Artist, photographer and now documentary-maker Grahame Sydney films on the Rock and Pillar range...
Artist, photographer and now documentary-maker Grahame Sydney films on the Rock and Pillar range for a documentary on gold miners he has been working on since 2005. Photo by Stephen Jaquiery.
The risk of contracting hypothermia during Central Otago's winter has not deterred artist-turned-film maker Grahame Sydney from his latest goal.

The Cambrian Valley resident is waiting for one last "fantastic" snowstorm to hit the Lammermoor Range, where the subject of his feature-length documentary lies.

El Dorado: The Old Dunstan Track is a story of Old Dunstan Rd and the people who first traversed its uncompromising environment more than 100 years ago.

"In the 1860s, when early gold miners walked the track, they were wet, cold, and starving to death most of the time.

"They made very little money and just wanted to get home . . . it was nothing like the romantic notion people often have," he said.

The documentary is his three-year labour of love, passion and fascination for the road's secret-laden history, the details of which will be narrated on film by eight different voices.

Sydney is using material from a diary written by an early gold miner, who updated it every Sunday, and portrays the era's hardship.

"I've always loved the gold history of Otago. It's fantastically interesting. We will be quoting personal first-hand narratives quite extensively."

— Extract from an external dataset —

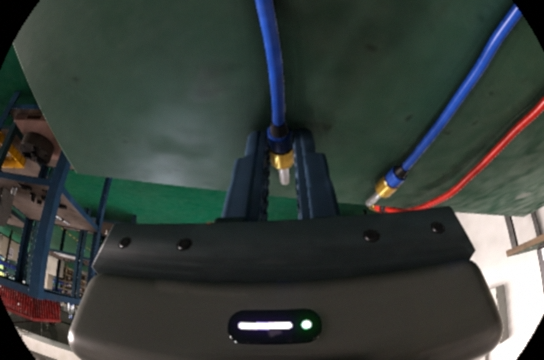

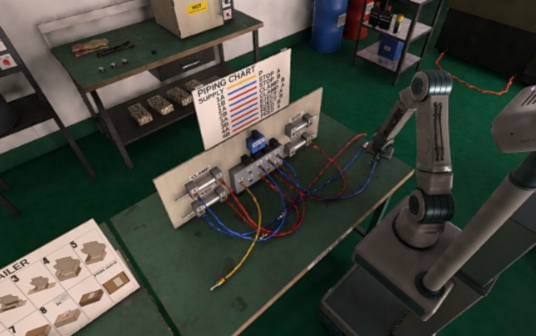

Sydney started the documentary in 2005 and has spent upwards of 50 days on top of the Lammermoor Range and over the Old Dunstan Rd gathering footage from all seasons.

"The gold rush that precipitated this started in August and it was in the middle of winter when they [gold miners] had to walk into something they didn't know anything about.

"Nature provided nothing - no food, no trees to burn wood," he said.

He learnt exactly how harsh it can be when he was caught in a snowstorm while filming, and suffered mild hypothermia.

"I was quite worried for a while . . . it was a good taste of what must have happened constantly," he said.

Sydney wrote the film script and is aiming for a "typically Sydney" quality in the work.

"I want the documentary to look like what only I can do, if there's such a thing. It is a landscape too few New Zealanders know about and I want to shock them with the surreal beauty of it on screen."

After filming is finished, in the next two months, it will be edited in Melbourne, where Sydney's musician daughter will produce the film's score.

"We hope it will be complete in summer or autumn, and will probably cut it into two or three lengths so it can be used for television," he said.

To complement the documentary, Sydney is also working on a book, for which he is gathering photographs from archives throughout New Zealand.

El Dorado is the first of many films he hopes to make.